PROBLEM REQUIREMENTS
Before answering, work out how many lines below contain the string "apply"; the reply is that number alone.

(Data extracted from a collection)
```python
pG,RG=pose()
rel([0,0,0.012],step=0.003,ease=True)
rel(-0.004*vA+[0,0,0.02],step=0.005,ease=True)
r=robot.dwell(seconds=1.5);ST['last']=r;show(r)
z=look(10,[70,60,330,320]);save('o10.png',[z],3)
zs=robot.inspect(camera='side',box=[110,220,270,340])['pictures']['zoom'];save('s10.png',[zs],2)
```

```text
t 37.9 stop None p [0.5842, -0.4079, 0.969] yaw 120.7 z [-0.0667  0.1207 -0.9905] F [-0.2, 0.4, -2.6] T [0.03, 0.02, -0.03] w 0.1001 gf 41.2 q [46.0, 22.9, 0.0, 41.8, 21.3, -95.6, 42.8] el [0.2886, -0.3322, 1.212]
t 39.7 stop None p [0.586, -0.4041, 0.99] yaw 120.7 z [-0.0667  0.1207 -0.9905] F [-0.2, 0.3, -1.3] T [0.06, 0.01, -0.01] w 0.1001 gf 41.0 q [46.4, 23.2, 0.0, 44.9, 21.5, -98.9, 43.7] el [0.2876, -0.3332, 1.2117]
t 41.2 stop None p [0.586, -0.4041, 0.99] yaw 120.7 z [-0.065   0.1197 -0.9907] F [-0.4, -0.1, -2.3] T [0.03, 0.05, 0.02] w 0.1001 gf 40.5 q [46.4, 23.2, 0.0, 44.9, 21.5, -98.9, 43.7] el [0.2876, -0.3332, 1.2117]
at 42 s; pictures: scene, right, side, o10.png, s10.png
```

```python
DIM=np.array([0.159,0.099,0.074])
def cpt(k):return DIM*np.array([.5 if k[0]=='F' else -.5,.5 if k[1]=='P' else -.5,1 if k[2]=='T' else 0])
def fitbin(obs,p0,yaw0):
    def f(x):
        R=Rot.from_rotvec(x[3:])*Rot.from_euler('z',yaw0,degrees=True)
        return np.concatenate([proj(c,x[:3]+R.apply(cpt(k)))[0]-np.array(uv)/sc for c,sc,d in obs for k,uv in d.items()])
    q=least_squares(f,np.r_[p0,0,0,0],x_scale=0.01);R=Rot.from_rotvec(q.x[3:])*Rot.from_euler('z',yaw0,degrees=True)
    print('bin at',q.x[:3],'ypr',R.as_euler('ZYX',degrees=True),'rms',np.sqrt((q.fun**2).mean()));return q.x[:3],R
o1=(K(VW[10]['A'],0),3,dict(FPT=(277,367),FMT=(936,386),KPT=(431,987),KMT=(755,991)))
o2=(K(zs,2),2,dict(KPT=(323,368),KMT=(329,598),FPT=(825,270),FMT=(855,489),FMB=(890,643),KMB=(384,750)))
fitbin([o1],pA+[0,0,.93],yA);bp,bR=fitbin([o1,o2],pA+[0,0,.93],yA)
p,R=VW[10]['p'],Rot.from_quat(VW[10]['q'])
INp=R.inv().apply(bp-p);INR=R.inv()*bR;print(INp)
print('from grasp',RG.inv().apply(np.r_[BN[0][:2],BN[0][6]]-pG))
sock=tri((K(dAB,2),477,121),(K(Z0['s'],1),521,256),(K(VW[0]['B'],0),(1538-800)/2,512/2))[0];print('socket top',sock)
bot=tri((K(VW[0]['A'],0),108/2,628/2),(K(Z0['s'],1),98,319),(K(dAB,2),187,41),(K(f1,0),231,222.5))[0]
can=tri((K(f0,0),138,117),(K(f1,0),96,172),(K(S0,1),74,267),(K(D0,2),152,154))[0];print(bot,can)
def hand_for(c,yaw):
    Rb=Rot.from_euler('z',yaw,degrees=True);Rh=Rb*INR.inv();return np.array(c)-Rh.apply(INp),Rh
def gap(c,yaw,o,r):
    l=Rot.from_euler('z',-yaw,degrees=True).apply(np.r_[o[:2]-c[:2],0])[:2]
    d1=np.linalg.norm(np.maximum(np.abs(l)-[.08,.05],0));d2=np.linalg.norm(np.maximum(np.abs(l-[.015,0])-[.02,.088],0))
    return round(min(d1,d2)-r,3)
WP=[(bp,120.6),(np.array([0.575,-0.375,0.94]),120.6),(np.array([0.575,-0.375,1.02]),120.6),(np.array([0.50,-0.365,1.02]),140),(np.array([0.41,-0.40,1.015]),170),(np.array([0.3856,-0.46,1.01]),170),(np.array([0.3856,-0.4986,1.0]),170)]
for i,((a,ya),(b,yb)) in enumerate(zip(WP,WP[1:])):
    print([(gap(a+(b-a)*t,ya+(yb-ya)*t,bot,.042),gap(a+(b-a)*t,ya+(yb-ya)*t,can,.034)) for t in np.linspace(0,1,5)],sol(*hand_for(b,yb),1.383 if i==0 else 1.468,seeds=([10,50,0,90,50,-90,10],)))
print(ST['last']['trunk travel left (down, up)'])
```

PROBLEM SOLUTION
5